To prepare the creamy base:
Heat the oil in a sautee pan, add the diced cauliflower stems, the shallots, and the diced garlic, and cook for a few minutes, until tender. Add the water and cook, uncovered, for 5 more minutes, until reduced by half.  Remove from heat and add the cream. Transfer to a blender, add the horseradish, and puree until smooth. Taste and adjust seasoning with salt and pepper.

Pour the cream over the florets and stir. Top with the grated cheese and bake in a 425F oven until golden brown and bubbly, around 25 minutes.

To print the recipe, click here


Comments: The recipe calls for 1 cup of heavy cream,  which makes me a little nervous.  I’ve  made it in the original way, but also substituted half heavy cream/ half milk.  Even though I didn’t taste them side by side, (shame on me, what kind of a scientist am I?) the version with less cream tastes rich enough for us. Feel free to experiment.

I  love the fact that the cauliflower stems are a major part of the “creamy” component.  I’ve made other recipes with similar approaches, for instance the   “Duet of Cauliflower” published in Food and Wine years ago, but I ultimately prefer Keller’s take on it.

This basic dish may be tweaked to suit your taste (or other dishes that you are serving with it);  cauliflower goes well with many spices, nutmet, paprika, curry, dill. You can add pancetta or bacon to the creamy component if you like.  Other cheeses may be used alone or combined, including gorgonzola and other blue cheeses, that match cauliflower quite well.

Leftovers are great, and easily survive a couple minutes of microwave torture, if you desire  to go that route.

P.S.  He loved this dish, conundrum solved!  😉

para receita em portugues, siga o link….





1 couve-flor, “florzinnhas” separadas, bases cortadas em pedacinhos
suco de 1 / 2 limão amarelo
1 + 1 / 2 colher de sopa de  azeite
1 colher de sopa de chalotas picadas
1 colher de sopa de alho picado
1 xícara de água
1  xícara de creme de leite (ou substituir 1/2 xicara de creme de leite e 1/2 xicara de leite)
1 / 2 colher de sopa de raiz-forte
pimenta do reino moída
1 / 2 xícara de queijo ralado Gruyère

Para preparar as “florzinhas”:
Encha uma tigela com água, adicione o suco de limão, e deixe as “florzinhas” mergulhadas por 2 minutes. Escorra e transfira para uma  panela com água salgada fervente e cozinhe por cerca de 7 minutos, até que apenas a amolecer.  Escorra, transfira para uma tigela refrataria.  Se preferir, cozinhe a couve-flor no vapor, dica de uma grande amiga minha que e’ “expert” em couve-flor gratinada.

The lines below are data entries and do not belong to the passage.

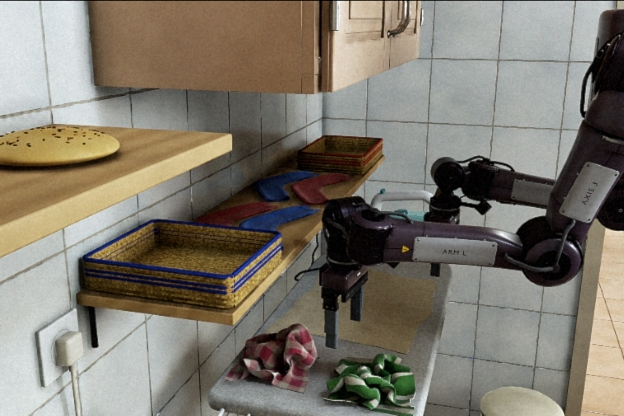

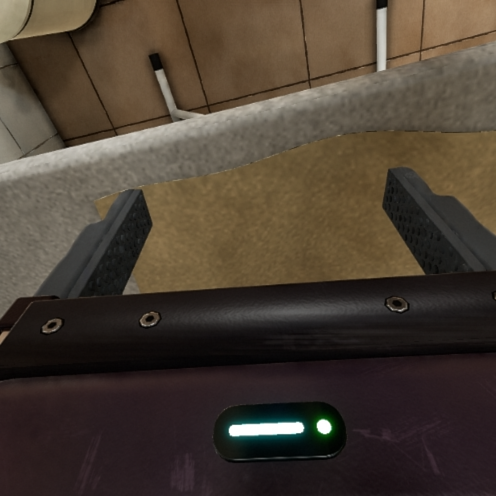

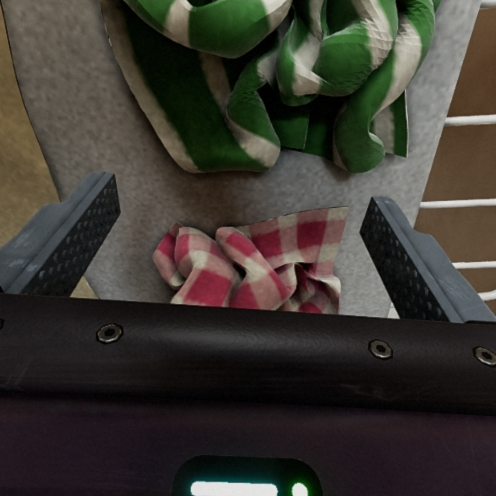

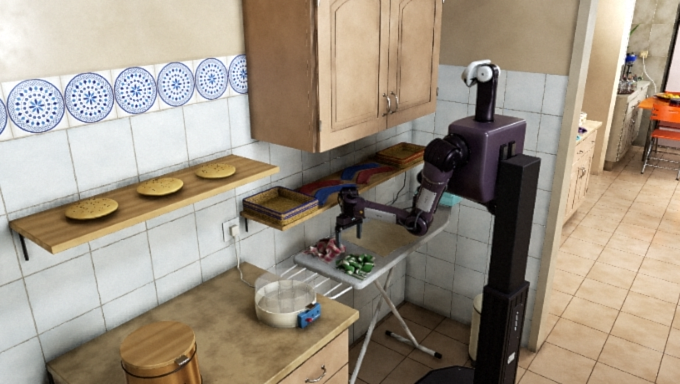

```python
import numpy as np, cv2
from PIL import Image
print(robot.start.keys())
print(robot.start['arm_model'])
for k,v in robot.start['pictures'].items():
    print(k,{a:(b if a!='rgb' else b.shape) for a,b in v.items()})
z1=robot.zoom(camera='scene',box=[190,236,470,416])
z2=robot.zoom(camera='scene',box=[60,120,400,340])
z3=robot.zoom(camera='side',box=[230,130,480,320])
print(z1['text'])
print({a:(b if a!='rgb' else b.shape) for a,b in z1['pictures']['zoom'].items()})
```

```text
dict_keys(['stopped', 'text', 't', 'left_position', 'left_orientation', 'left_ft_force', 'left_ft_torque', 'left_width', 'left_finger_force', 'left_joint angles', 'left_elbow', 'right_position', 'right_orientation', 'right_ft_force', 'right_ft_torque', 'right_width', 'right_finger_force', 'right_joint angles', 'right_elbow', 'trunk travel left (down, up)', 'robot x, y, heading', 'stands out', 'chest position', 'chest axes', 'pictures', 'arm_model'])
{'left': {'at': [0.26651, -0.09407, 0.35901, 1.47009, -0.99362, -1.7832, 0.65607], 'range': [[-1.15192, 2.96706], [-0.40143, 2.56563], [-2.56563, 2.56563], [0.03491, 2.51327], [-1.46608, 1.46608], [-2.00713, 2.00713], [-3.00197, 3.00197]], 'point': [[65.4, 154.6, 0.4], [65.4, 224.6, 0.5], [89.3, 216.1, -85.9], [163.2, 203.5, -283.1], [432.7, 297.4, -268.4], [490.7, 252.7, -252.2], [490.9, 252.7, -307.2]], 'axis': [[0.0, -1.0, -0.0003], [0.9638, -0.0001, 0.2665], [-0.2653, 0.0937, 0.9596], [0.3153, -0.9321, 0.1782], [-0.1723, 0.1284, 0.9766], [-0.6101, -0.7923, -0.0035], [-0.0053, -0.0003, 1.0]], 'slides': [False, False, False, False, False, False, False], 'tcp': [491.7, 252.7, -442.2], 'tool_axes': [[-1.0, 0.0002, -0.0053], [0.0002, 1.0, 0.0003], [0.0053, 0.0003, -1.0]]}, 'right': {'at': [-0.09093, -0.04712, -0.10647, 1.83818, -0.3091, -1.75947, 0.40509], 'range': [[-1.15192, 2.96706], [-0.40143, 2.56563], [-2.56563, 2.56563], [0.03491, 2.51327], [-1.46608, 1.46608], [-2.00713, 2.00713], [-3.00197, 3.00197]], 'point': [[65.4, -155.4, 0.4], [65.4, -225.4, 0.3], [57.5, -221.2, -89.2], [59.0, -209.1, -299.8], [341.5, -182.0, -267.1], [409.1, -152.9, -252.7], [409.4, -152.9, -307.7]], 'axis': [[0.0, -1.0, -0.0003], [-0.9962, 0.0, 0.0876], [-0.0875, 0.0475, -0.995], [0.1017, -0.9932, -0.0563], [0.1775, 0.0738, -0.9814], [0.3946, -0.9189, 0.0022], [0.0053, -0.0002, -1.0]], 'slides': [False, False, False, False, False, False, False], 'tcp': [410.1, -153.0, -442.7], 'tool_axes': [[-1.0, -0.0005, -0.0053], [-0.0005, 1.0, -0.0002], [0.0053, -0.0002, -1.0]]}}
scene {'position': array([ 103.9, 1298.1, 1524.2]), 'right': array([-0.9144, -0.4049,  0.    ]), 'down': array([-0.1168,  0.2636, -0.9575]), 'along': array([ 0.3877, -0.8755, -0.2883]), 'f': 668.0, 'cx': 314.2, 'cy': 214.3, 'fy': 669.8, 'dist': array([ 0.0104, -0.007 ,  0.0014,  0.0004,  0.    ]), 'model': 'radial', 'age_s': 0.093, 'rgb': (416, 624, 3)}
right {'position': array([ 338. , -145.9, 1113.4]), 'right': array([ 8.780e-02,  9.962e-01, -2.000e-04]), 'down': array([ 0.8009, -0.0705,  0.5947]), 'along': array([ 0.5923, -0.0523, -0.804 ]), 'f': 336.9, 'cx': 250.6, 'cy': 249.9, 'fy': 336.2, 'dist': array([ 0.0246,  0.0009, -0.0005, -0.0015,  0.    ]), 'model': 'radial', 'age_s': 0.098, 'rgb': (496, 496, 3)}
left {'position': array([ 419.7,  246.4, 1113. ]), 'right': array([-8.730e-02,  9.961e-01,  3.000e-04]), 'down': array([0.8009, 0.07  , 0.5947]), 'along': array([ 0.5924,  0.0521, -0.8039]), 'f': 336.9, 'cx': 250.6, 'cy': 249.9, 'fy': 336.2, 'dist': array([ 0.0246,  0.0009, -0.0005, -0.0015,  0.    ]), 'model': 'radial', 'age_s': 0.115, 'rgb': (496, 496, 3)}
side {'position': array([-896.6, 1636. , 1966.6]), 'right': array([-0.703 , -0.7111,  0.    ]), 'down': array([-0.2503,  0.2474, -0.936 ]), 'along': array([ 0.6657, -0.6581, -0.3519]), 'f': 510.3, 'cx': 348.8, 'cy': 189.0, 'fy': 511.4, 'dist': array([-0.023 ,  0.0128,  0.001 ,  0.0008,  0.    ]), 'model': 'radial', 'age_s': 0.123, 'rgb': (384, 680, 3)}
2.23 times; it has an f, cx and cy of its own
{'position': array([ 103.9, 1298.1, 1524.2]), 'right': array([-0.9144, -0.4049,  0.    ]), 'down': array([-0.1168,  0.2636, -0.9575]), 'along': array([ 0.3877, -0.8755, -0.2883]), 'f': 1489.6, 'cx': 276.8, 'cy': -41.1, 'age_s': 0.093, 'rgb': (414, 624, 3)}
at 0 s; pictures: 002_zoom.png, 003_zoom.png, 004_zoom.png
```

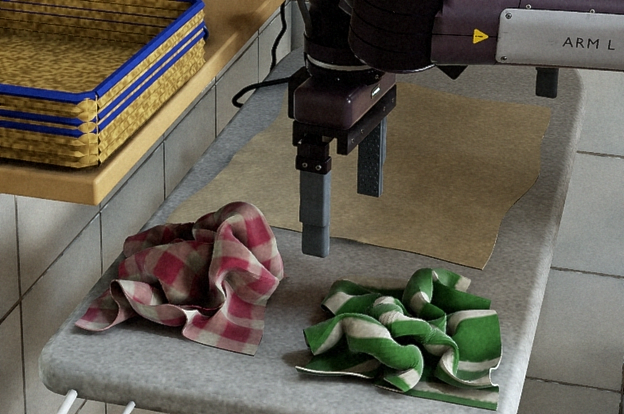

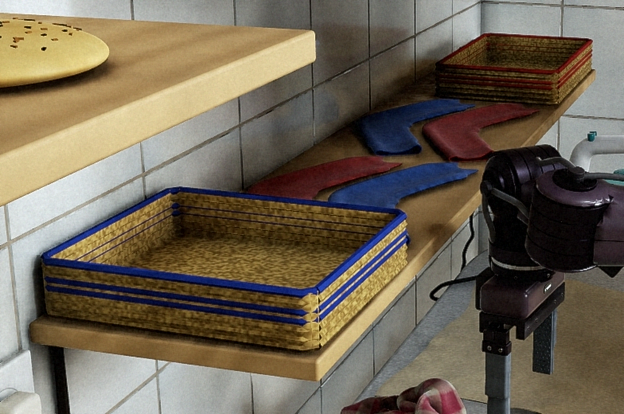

Para preparar a base cremosa:
Aqueça o azeite em uma panela.  Adicione a  base da couve-flor picada, as chalotas e o alho  e cozinhe por alguns minutos, até ficar macio. Adicione a água e cozinhe, descoberto, por mais 5 minutos, até que o volume seja reduzido pela metade. Retire do fogo e acrescente o creme de leite (ou a mistura de creme de leite e leite). Transfira para um liquidificador, acrescente a raiz forte, e bata no liquidificador ate’ que forme um puree.  Prove e ajuste o tempero com sal e pimenta.

Despeje o creme sobre as florzinhas e mexa. Cubra com o queijo ralado e leve ao forno bem quente por cerca de 25 minutos, ate’ que fique borbulhando e a superficie toda dourada.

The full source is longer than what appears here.